I love the way Wolfy admits in that last bit that the Admin’s enemy here was not Saddam, or terrorists, but reality itself. You can only have reality as an enemy if you’re off in cloud-cuckoo-cakewalk land.
So maybe they did believe that Iraq’d be easy. But that goes against your argument that only the naive lefties believed it’d be easy. Take your choice. Which of your two conflicting arguments do you want to declare to be “Full of Shit” ?

Sure would be cool if we had some sort of a metric to be able to tell how quickly we were travelling on the road, whether we were going backward or forward though wouldn’t it? I don’t remeber that last time that the Bush Admin came out and said, “Gee, I don’t know if what we’re doing is helping or not.”
So we’re not really even sure if we’re “travelling” the road or not.

What about the debate over whether we’re going about the process in the right way? What about the debate over how things are going over there?

The only thing that’s “Full of Shit” here is your assumption that “underestimate” means that they thought it was going to be “easy.”

Oh, wait. There’s also the fact that you originally said this:

Evidence that the Admin admitted they may have underestimated the problem does not mean that they stated anything before the war.

And again, how this means that anyone hates America is beyond me.

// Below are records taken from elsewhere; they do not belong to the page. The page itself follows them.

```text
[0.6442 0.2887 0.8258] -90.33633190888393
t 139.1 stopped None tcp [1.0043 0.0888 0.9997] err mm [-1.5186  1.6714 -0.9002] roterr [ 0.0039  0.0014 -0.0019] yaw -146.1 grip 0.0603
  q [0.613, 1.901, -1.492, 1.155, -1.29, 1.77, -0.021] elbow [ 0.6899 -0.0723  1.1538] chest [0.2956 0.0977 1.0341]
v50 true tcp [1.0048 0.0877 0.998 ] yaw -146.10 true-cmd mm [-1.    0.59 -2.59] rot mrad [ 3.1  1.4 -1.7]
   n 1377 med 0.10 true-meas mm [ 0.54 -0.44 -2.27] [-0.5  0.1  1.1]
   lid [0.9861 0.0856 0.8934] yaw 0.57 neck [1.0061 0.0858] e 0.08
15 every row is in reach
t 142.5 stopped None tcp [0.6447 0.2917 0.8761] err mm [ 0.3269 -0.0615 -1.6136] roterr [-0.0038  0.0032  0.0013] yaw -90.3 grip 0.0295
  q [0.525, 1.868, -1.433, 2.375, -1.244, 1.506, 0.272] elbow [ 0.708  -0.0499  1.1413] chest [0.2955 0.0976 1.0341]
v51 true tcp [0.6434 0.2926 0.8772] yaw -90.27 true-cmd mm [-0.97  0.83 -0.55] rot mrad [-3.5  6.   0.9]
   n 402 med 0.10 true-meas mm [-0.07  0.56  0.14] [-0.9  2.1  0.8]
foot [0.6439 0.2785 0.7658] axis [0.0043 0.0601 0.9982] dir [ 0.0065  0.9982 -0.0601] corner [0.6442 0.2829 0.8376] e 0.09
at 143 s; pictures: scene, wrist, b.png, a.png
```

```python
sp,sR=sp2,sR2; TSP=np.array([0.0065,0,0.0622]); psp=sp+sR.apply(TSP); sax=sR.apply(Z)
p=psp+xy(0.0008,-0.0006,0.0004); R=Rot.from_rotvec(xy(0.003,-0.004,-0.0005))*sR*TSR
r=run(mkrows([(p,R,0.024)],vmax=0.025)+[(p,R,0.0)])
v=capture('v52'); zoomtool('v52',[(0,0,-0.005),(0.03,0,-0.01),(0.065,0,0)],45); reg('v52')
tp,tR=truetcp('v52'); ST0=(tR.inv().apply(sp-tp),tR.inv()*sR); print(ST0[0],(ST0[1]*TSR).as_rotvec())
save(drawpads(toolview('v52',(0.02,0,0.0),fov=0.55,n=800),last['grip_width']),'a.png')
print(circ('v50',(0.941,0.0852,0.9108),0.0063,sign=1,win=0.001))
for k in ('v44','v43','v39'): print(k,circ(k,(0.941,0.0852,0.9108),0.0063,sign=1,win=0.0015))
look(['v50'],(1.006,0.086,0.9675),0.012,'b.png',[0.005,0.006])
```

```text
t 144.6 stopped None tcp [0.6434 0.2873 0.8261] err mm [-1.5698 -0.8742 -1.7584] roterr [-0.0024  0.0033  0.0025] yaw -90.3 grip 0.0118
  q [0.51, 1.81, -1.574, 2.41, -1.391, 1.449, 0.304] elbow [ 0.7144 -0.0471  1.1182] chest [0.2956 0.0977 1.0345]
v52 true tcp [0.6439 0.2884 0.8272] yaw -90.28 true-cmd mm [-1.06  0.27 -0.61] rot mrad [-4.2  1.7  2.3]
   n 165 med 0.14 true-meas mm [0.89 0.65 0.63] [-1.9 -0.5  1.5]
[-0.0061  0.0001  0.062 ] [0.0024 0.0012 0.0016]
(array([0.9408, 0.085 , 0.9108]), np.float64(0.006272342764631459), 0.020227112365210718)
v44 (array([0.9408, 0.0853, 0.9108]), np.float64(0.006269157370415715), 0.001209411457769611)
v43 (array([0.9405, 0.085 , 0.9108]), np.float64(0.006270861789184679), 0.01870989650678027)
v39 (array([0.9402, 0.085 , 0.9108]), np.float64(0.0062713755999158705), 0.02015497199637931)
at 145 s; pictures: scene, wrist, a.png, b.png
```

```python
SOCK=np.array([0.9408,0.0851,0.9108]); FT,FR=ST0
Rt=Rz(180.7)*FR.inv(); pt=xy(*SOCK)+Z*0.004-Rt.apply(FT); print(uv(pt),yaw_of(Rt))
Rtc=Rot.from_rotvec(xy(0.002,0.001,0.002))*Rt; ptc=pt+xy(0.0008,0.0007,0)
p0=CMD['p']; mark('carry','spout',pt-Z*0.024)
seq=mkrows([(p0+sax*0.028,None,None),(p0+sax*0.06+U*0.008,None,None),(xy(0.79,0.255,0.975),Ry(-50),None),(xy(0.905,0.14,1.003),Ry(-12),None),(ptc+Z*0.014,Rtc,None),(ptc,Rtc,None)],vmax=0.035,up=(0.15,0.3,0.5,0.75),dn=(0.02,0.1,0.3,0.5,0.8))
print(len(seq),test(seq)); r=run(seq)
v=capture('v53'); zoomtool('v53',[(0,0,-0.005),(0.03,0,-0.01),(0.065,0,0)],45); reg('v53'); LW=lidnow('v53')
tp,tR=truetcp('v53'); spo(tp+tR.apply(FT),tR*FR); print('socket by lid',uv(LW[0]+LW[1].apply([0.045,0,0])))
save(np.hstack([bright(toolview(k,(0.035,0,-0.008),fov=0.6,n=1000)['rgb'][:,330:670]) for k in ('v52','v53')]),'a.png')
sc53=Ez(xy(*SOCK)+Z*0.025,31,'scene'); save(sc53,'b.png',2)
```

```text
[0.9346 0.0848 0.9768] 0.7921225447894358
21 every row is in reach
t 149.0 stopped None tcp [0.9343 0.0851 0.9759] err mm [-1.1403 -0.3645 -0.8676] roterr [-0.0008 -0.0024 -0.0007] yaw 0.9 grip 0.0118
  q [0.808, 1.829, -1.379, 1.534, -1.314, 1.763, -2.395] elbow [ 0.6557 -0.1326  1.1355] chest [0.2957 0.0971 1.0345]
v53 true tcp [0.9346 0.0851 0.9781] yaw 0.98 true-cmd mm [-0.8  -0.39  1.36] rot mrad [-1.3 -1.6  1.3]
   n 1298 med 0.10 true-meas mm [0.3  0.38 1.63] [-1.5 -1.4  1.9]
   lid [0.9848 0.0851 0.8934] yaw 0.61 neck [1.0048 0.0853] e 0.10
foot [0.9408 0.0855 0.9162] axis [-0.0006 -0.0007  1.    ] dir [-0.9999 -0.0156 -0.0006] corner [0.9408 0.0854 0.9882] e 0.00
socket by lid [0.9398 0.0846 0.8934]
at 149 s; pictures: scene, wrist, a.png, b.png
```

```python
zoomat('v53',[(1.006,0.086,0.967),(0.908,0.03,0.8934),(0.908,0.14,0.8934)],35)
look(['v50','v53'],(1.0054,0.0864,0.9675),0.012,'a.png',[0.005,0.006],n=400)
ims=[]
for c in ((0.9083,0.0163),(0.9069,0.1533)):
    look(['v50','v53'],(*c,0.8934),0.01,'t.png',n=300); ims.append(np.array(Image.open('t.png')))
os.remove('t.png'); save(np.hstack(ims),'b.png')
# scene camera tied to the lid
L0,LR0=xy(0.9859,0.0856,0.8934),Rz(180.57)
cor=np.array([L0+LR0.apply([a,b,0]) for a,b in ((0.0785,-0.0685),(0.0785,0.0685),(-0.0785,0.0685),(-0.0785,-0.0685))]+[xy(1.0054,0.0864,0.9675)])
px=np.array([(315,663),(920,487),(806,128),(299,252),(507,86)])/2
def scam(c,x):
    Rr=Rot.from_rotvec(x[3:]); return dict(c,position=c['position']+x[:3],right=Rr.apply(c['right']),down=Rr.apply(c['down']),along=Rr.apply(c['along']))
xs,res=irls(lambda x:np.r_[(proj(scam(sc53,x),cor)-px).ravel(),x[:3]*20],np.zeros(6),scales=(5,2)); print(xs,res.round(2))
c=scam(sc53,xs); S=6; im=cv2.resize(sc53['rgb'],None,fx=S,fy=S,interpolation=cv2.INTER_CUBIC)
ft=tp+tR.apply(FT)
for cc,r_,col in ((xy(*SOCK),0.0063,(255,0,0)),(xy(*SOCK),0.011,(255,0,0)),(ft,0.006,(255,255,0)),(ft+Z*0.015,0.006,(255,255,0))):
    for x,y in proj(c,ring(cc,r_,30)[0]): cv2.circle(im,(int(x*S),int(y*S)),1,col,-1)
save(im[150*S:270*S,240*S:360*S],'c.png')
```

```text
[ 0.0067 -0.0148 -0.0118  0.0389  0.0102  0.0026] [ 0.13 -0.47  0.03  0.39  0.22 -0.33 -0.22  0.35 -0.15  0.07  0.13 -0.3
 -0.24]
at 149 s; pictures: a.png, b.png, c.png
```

Actually, it was Kenneth Adelman, a member of the Defense Policy Board who used the term “cakewalk.” While the DPB is selected by members of the Bush Admin, I’m not sure it’s technically correct to call Mr. Adelman a member of the Bush Admin.

All good points. And all of those topics are certainly worthy of debate. But the topic of debate here appears to be whether Rummy has lied about whether the Iraqi rebuilding is “easy.” That’s not the same thing.